Preparing for the right exam

There is probably nothing else my high school daughters detest more than those three letters. But I’m not here to give advice on how to achieve that perfect 1600 on the SAT. And what does this have to do with cancer research?

In scientific research, to study a disease, one needs to have a model of it. I don’t mean a plastic one, like a model airplane. I mean an animal model, usually, especially with cancer. The animal model allows us to study the disease process from beginning to end. The animal model allows us to re-create the disease in an experimental setting and “take it apart” to understand its intricate workings.

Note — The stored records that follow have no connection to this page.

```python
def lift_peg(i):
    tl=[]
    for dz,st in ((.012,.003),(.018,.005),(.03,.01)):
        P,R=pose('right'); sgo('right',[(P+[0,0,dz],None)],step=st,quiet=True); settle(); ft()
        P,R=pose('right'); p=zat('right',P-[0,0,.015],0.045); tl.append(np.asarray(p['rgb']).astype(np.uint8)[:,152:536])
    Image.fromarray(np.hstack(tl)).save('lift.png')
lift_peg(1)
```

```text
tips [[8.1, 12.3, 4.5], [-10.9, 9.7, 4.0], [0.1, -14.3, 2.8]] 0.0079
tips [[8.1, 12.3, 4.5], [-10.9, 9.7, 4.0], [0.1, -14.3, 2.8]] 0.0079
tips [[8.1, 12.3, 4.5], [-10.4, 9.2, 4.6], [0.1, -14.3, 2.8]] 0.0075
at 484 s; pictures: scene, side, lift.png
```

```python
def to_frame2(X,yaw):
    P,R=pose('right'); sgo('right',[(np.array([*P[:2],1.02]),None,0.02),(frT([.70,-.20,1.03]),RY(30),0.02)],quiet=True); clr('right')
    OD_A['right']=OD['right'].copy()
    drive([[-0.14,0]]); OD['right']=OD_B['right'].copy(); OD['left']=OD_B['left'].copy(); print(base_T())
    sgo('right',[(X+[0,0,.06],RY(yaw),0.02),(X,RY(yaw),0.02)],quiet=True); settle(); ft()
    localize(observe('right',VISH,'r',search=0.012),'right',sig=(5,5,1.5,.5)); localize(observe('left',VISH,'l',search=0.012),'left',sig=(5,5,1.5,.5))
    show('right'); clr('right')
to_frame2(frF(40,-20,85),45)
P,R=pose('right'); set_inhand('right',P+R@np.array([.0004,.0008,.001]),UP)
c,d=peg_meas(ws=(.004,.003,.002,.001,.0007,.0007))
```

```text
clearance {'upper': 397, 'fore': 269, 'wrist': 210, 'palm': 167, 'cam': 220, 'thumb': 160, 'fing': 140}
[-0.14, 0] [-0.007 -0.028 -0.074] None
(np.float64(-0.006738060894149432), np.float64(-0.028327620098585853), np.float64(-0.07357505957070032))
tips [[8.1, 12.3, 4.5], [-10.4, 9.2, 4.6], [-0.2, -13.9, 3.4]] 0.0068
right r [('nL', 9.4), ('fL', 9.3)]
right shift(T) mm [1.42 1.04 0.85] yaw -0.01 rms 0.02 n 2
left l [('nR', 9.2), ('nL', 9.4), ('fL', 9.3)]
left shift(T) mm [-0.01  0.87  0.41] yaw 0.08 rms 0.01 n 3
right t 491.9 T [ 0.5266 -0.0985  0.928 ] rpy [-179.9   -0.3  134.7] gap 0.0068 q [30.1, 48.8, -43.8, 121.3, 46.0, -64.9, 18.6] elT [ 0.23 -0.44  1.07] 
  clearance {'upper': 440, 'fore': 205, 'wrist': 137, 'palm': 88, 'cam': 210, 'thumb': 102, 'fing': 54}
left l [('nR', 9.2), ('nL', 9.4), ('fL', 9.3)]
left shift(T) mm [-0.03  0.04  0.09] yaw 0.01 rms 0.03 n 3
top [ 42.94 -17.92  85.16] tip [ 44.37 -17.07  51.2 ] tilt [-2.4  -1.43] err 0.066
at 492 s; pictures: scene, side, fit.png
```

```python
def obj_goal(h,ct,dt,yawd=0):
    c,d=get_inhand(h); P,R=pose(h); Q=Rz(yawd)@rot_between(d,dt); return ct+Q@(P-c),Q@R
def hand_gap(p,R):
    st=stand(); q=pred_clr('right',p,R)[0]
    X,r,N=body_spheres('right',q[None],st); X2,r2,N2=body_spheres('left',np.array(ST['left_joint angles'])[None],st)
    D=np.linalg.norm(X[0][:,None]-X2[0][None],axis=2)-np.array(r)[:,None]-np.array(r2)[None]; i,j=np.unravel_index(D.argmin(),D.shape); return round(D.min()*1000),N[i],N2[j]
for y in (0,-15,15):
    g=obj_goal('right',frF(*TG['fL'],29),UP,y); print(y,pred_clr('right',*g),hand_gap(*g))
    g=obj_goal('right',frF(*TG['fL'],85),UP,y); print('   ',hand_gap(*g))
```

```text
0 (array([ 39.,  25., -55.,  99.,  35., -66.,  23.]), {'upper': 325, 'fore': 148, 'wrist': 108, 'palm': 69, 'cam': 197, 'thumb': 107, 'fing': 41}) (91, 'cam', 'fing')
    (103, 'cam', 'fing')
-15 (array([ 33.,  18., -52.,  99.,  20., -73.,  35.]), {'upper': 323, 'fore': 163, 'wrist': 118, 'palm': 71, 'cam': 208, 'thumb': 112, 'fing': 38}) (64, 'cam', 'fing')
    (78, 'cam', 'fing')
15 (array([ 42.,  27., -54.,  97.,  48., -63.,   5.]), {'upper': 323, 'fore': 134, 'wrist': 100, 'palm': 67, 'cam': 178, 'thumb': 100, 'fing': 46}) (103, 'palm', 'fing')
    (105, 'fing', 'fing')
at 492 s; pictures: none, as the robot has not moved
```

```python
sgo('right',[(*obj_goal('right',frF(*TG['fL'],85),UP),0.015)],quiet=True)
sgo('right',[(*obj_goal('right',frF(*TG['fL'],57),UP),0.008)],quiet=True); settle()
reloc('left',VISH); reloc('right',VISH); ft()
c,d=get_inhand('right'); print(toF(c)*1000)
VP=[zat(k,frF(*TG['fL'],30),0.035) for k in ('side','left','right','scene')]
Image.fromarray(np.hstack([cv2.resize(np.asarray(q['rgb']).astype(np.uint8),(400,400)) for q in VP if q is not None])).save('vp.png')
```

However, sometimes we think we can simply inject cancer cells into a mouse and as soon a tiny tumor develops, try to stop it with some drug. But that doesn’t reflect human reality, where if a cancer is discovered while the tumor is still small, then the surgeon immediately cuts it out – end of story. It hadn’t spread anywhere; it was small. No chemotherapy, just an excellent prognosis. Likewise, in this animal model, if a tumor is cut out when it’s small, the animal does equally well without any additional treatment, surviving for the rest of its life cancer-free. Most people are not dying of what has just been described, which is early-stage cancer, yet this is the animal model used in most cancer labs. If I’m enrolled in a bunch of SAT-prep courses, I must be planning to take the SAT exam, right? Therefore in a way, if scientists are using an animal model of early-stage cancer, they must be trying to discover a treatment for early-stage cancer. But we already have one, and it’s highly effective and rapid, and it’s called surgery (coming from a “unbiased” surgeon).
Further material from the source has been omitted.